Satanic Feminism, France’s Catholic Disneyland, and the Real Lord Liverpool
A few items from the Religion desk to kick things off this morning: First, Jeffrey Alan Miller talks to David Skinner about discovering “the earliest known draft of any part of the King James Bible” and what it means for how we understand the King James translation: “It was once common to suggest that crafting a “beautiful” or “literary” translation of the Bible had been one of the principal goals of the King James translators. More recently, scholars have pushed back against that idea, revealing the translators to have been animated far more by scholarly and theological considerations. Ward’s draft, however, helps illustrate that it may be possible to correct too far in that direction. Various decisions Ward made as a translator seem to have been arrived at for what appear to be stylistic reasons, at least in part and in certain moments above all.”
And then this: “The connections of early feminism with secular ideologies such as liberalism and socialism are well known.” But Satanism? “Dr. Per Faxneld obtained a PhD in History of Religions at Stockholm University in 2014. He is a professor at Stockholm University, was a visiting professor at Cambridge University in 2014 . . . Satanic Feminism is based on Faxneld’s doctoral dissertation, which was awarded the Donner Institute Prize for Eminent Research on Religion. It discusses how prominent feminists—primarily between 1880 and 1930—used Satan as a symbol of their rejection of the so-called ‘patriarchal traits of Christianity’. It shows that these women were inspired by the period’s most influential new religion, Theosophy, and how the anti-Christian discourses of radical secularism affected feminism. Satanic Feminism sheds a new light on the early feminist movement. It discusses neglected or unknown aspects of the intellectual connections of early feminism with Satanism in a way that nobody before Faxneld has dared to do.”
In other news: Netflix has published a list of its most-watched movies and TV shows. Benjamin Lee writes about what it means: “The list of most-watched films, from Bird Box down to Fyre (20 million viewers), sees a gap of 60 million viewers, meaning that while some films hit big, a great many lag far, far behind. This doesn’t make them flops per se, but it does mean that genuine phenomenons are hard to find. The list also shows that although Netflix has put a great deal of funding into both its awards push and its splashy partnerships with respected auteurs, audiences are less invested in the outcome than the company is.
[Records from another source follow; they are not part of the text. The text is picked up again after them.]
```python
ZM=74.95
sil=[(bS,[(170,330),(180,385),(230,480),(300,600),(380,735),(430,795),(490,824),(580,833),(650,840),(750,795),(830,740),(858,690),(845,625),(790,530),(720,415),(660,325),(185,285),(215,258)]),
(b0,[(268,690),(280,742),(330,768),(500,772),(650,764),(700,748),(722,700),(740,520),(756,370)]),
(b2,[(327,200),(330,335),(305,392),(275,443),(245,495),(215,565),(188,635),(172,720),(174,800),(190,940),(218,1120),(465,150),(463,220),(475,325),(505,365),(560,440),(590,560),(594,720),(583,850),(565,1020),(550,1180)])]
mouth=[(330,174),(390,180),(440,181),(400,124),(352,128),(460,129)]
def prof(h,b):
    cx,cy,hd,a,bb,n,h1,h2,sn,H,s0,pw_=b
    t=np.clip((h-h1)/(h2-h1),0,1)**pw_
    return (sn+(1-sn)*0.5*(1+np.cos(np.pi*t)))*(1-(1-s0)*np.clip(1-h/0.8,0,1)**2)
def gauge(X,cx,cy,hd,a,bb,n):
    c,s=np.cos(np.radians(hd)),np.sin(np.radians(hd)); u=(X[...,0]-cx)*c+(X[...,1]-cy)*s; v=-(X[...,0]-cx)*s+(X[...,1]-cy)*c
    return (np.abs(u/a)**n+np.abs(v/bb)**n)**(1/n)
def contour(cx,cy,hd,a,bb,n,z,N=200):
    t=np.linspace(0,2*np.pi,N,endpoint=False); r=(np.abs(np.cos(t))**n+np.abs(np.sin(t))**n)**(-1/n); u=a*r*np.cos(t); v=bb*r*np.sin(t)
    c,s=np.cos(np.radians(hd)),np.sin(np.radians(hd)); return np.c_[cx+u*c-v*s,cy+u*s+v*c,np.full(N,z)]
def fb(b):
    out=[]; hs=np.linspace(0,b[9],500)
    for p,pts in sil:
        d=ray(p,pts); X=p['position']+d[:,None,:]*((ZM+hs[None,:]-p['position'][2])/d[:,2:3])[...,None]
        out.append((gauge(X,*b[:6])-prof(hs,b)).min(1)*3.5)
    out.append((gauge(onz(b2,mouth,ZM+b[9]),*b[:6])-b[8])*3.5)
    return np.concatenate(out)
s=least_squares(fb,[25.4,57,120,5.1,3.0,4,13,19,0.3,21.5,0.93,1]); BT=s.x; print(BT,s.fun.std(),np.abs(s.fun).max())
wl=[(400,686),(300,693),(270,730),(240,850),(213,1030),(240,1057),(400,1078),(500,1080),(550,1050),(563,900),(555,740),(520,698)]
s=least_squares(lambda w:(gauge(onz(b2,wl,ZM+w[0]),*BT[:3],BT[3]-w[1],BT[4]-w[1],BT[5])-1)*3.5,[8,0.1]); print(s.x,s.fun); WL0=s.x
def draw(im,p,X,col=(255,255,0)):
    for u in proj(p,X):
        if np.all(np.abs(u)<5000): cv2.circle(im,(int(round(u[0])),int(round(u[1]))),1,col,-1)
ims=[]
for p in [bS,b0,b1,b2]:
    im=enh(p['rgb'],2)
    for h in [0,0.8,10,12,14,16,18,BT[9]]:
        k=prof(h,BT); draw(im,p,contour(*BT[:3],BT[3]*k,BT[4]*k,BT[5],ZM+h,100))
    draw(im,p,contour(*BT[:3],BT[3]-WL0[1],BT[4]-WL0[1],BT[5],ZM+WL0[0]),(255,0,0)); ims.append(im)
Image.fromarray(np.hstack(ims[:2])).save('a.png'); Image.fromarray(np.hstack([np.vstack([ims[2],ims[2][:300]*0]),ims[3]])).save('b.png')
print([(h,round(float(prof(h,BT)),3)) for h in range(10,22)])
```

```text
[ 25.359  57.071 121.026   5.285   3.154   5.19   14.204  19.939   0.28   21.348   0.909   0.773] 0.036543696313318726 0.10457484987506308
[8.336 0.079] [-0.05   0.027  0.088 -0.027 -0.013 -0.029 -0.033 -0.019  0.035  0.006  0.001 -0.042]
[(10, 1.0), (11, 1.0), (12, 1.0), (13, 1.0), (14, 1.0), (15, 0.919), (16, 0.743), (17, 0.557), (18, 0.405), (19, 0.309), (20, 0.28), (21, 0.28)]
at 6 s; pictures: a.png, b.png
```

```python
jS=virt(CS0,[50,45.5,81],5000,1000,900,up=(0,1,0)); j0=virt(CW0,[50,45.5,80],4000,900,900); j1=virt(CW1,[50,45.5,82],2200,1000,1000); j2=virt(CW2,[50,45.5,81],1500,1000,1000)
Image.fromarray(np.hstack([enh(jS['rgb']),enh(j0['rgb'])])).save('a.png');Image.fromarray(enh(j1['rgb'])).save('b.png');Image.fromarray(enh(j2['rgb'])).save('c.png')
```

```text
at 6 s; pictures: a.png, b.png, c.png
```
The most conspicuous absence is Alfonso Cuarón’s Roma, the platform’s most critically acclaimed and awarded film to date.”
April White writes about Andrew Carroll’s effort to save millions of American letters written during wartime: “Andrew Carroll is never far away from the slim black portfolio he calls ‘the football.’ Inside are more than two dozen original letters, creased and faded, bullet-torn and tear-stained, spanning 225 years of American war history, from the early days of the Revolution to 9/11. Each page is sheathed in a protective plastic sleeve, and for added security, there are the handcuffs. Carroll locks the case to his wrist when he travels, which he does almost constantly. By his own count, he was on the road almost 200 days last year, using this remarkable sampling of letters to convince anyone who will listen how important—and ephemeral—such documents are. It’s all part of the historian’s ambitious effort to rescue these eyewitness accounts from attics, basements, garage sales and trash bins.”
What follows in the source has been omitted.